For Vally this mixing of styles affirms the diversity of London, which has not exactly been a priority for previous Serpentine Pavilions. Located close to Kensington Palace – home to the royal family – and to London’s most expensive residential street, Kensington Palace Gardens, past pavilions have stood alongside some of the most ostentatious real estate in the world and have not been found wanting. A different approach is possible, though, says Vally: “Architecture is complicit in separating, othering, excluding – but it can also be a force for the opposite.”  

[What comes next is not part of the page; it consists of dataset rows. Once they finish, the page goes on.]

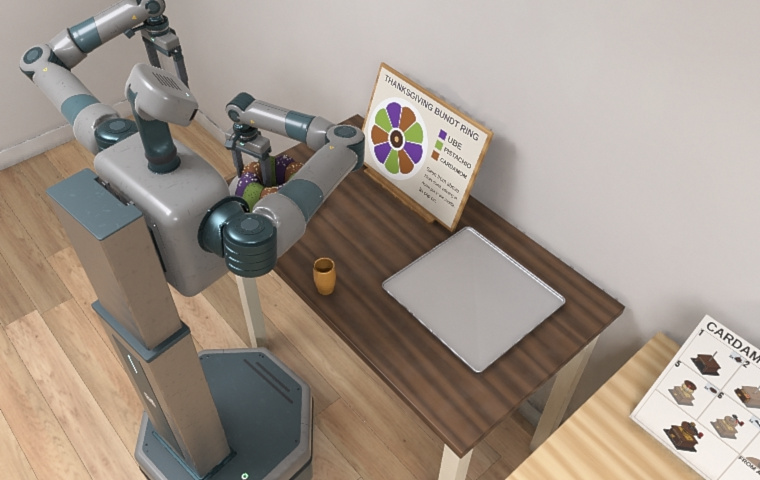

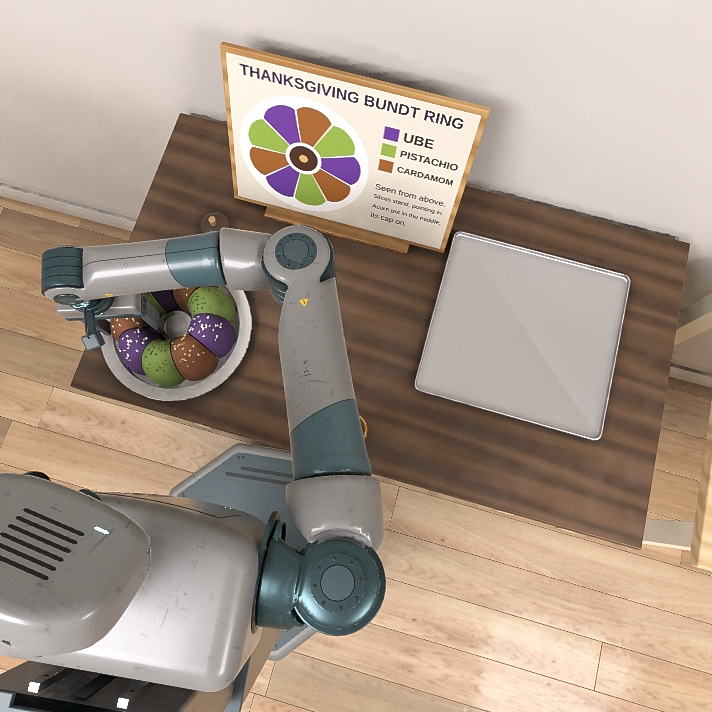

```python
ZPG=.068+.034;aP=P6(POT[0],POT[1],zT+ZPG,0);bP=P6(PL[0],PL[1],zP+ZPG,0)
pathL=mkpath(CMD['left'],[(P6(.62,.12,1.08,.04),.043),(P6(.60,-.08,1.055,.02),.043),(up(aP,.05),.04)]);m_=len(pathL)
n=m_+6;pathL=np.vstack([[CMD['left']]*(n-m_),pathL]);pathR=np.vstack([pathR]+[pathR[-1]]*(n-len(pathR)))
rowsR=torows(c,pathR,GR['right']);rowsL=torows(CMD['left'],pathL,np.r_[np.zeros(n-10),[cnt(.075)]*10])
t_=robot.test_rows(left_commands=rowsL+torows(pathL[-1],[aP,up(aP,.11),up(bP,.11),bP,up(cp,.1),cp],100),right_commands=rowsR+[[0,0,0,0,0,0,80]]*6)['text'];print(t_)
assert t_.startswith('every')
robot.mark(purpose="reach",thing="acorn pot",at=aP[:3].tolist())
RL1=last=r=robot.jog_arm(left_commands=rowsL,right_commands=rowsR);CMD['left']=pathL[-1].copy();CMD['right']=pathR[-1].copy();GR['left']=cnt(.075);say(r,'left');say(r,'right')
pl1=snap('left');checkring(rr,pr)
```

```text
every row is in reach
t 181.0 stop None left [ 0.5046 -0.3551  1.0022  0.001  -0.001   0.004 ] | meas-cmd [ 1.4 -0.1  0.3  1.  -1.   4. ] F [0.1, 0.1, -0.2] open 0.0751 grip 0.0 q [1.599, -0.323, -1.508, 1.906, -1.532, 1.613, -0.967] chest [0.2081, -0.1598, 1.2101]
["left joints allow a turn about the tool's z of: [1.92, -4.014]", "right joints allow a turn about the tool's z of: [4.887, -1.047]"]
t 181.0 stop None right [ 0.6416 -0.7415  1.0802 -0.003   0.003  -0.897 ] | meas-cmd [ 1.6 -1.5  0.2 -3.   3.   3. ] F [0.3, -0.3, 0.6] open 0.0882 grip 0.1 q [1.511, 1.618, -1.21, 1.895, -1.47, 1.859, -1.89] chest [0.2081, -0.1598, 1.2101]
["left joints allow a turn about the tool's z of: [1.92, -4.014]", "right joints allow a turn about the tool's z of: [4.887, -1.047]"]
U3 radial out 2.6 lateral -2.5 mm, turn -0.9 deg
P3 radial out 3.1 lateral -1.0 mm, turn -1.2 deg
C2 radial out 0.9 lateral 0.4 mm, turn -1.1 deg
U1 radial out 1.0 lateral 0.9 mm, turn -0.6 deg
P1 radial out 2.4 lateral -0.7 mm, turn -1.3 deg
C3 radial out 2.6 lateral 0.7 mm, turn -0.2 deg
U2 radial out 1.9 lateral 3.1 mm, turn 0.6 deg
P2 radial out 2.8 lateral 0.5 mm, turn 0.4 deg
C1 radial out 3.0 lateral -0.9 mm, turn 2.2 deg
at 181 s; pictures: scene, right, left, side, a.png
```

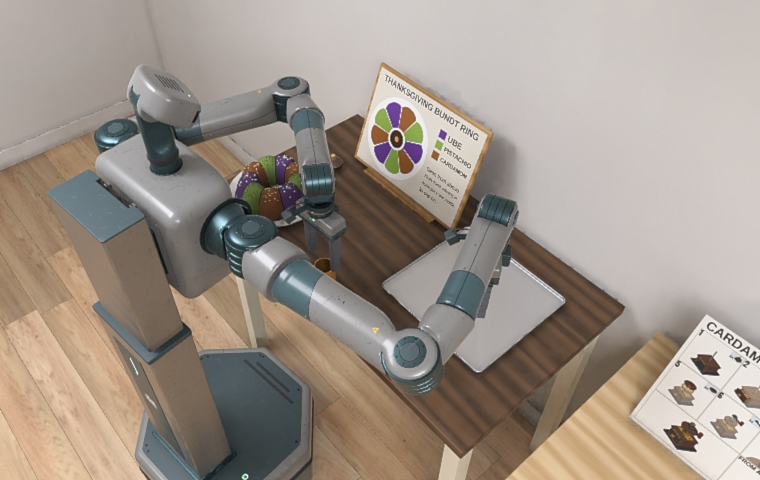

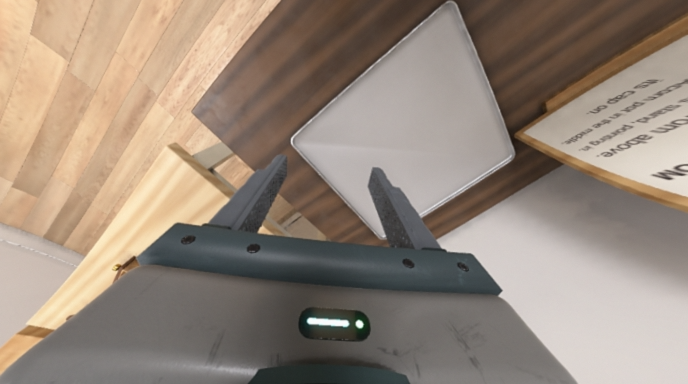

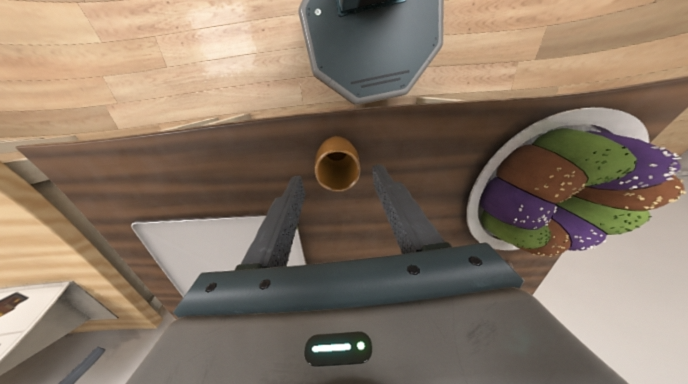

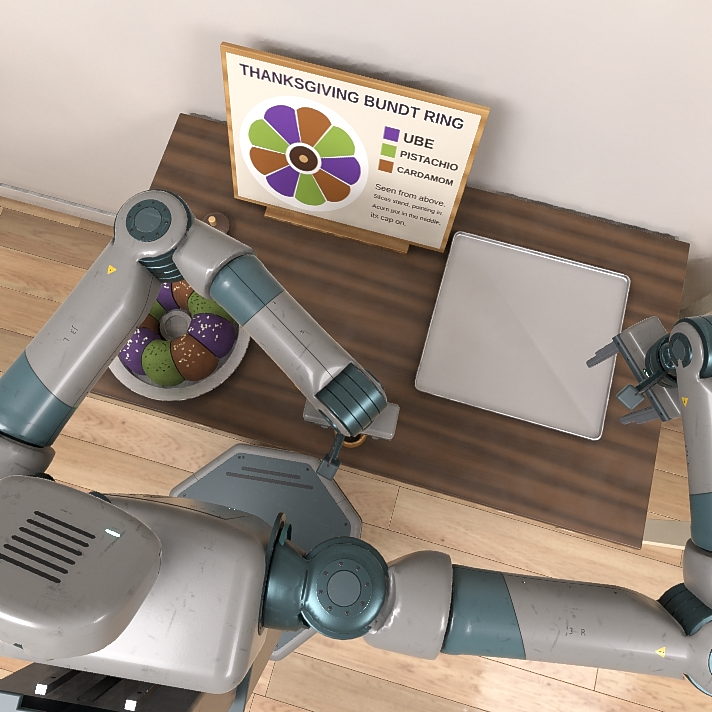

The dispersed locations and forms that will be so integral to Counterspace’s design are “drawn from places of gathering specific to migrant and peripheral communities across London”, Vally says. As a famously cosmopolitan city, London’s population is substantially made up of people who come from somewhere else. Many of them have settled in London and many are trying to. Only some will succeed. If you are an immigrant, space is never neutral. The places that are seen as “yours” are where you live and operate itinerantly and precariously, and where your functional exclusion from privileged culture-consuming circles – like the Serpentine Galleries’ regular audience – is passed off as natural. This is why Vally’s intended scattering and converging of the pavilion is more than an aesthetic gimmick – it’s a loaded experiment in spatial politics.

That Vally’s approach is groundbreaking is not lost on her hosts. According to Serpentine Galleries director Hans-Ulrich Obrist, this commission represents an important occasion for the institution to connect with communities across London. “The idea of working with different communities is very important for us and Counterspace’s proposal does this in a remarkable way; we were totally convinced by the social dimension of their practice,” Obrist says. 

As a rejoinder to Mies van der Rohe’s adage “less is more”, the architect Robert Venturi once quipped, “less is a bore”. Venturi believed that the clutter and complexity of human beings should be celebrated in design rather than minimised or erased – that architecture is all about its social dimensions. Vally shares his sensibility: “Architecture that moves me most is architecture that makes an offering about the human condition and about people – that facilitates and has something to say about our relationships to each other, and our relationships to territory and place.”